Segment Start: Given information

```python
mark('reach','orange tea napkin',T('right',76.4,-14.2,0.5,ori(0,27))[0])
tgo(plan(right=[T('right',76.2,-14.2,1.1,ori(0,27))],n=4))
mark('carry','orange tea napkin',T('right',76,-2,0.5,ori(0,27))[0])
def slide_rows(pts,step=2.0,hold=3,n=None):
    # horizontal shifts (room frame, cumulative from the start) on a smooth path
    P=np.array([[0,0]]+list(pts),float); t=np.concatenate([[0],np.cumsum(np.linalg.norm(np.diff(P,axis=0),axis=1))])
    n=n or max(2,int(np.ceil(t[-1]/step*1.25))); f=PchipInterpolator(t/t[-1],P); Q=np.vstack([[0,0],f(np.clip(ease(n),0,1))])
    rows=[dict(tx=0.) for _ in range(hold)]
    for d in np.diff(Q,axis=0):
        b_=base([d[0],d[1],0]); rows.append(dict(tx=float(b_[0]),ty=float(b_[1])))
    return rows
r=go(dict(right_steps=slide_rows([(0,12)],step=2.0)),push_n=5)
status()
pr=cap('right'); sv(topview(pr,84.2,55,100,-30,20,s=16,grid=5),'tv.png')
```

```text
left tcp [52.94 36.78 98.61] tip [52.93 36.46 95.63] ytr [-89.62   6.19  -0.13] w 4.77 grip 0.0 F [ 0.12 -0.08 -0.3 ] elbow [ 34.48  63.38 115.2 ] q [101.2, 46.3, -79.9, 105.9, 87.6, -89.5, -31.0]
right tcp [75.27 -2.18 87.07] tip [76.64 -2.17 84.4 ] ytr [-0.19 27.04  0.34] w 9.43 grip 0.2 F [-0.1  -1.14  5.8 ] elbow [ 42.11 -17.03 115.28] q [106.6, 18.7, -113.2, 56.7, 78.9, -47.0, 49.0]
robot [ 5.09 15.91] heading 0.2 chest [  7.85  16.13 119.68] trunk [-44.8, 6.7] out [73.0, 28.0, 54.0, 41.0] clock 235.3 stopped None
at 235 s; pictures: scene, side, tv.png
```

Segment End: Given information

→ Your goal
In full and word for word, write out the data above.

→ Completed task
```python
mark('reach','orange tea napkin',T('right',76.4,-14.2,0.5,ori(0,27))[0])
tgo(plan(right=[T('right',76.2,-14.2,1.1,ori(0,27))],n=4))
mark('carry','orange tea napkin',T('right',76,-2,0.5,ori(0,27))[0])
def slide_rows(pts,step=2.0,hold=3,n=None):
    # horizontal shifts (room frame, cumulative from the start) on a smooth path
    P=np.array([[0,0]]+list(pts),float); t=np.concatenate([[0],np.cumsum(np.linalg.norm(np.diff(P,axis=0),axis=1))])
    n=n or max(2,int(np.ceil(t[-1]/step*1.25))); f=PchipInterpolator(t/t[-1],P); Q=np.vstack([[0,0],f(np.clip(ease(n),0,1))])
    rows=[dict(tx=0.) for _ in range(hold)]
    for d in np.diff(Q,axis=0):
        b_=base([d[0],d[1],0]); rows.append(dict(tx=float(b_[0]),ty=float(b_[1])))
    return rows
r=go(dict(right_steps=slide_rows([(0,12)],step=2.0)),push_n=5)
status()
pr=cap('right'); sv(topview(pr,84.2,55,100,-30,20,s=16,grid=5),'tv.png')
```

```text
left tcp [52.94 36.78 98.61] tip [52.93 36.46 95.63] ytr [-89.62   6.19  -0.13] w 4.77 grip 0.0 F [ 0.12 -0.08 -0.3 ] elbow [ 34.48  63.38 115.2 ] q [101.2, 46.3, -79.9, 105.9, 87.6, -89.5, -31.0]
right tcp [75.27 -2.18 87.07] tip [76.64 -2.17 84.4 ] ytr [-0.19 27.04  0.34] w 9.43 grip 0.2 F [-0.1  -1.14  5.8 ] elbow [ 42.11 -17.03 115.28] q [106.6, 18.7, -113.2, 56.7, 78.9, -47.0, 49.0]
robot [ 5.09 15.91] heading 0.2 chest [  7.85  16.13 119.68] trunk [-44.8, 6.7] out [73.0, 28.0, 54.0, 41.0] clock 235.3 stopped None
at 235 s; pictures: scene, side, tv.png
```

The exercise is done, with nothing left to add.